Castiel had stared at her for a second, torn between which subject to broach first—her shirt-dress or the fact that she was expecting him to socialize—before he decided just to declare, “I am not letting you go out in public looking at that.”

Anna raised one eyebrow through her smoky makeup and grinned. “Then you’ll have to come with me, because I’m not staying in.”

And damned if Anna, for not the first of the last time, got her way exactly.

Not to mention that he still didn’t understand why his costume was so funny. The whole entire drive to the frat house, Anna laughed every time she so much as glanced at him. He assumed it had to do with the ears. There wasn’t much hilarity in a blue shirt with a strange symbol on the breast and black jeans.

Anna, for everything, at least managed to stay at his side for ten minutes, which is longer than the average amount of time that she can stay still. But, when those ten minutes were up, she was bouncing off to parts unknown, greeting people cheerily by name and disappearing into the hallways she seemed to know way too well, and Castiel didn’t know where else to go, so he just stood awkwardly along the wall and hoped that he would be able to escape with his and his sister’s lives.

It was another thirty minutes of huddling in the corner, very alarmed and unsatisfied with the subpar music, when a student around his age appeared in front of him, smirking like he’d just found exactly what he had misplaced.

Castiel took a quick cursory glance around him. Nothing struck out at him.

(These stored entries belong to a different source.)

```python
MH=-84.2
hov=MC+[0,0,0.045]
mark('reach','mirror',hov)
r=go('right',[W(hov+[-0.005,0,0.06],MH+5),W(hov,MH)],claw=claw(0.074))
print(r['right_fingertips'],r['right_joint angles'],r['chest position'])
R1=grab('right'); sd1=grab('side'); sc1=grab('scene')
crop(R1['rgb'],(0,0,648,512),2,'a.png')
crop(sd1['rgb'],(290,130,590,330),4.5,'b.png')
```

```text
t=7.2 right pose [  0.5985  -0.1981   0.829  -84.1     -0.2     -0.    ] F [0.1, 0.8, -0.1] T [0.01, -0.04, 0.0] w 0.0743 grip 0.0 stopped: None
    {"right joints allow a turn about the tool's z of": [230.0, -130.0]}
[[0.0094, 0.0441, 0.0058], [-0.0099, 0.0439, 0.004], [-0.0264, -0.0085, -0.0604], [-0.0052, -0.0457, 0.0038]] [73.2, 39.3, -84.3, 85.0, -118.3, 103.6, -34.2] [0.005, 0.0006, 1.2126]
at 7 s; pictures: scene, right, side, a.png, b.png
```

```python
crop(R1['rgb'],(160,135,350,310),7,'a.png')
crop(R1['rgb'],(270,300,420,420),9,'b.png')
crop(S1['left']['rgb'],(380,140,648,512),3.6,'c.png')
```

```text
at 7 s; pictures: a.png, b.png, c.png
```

It took another moment before Castiel realized that the thing this guy was staring at was him.

“Ah,” the guy said, his voice almost lost in the music, “so you’re the guy.”

“What?” Castiel replied. The other guy didn’t seem to hear him, or didn’t care.

“I’ve had eight people at this party come up to me and ask me if we’re a couple,” he told Castiel, still smirking, and Castiel glanced down at the man to realize he was wearing a shirt just like his, only in yellow. The guy looked on the verge of laughter. “Figured I would have to find you to see for myself.”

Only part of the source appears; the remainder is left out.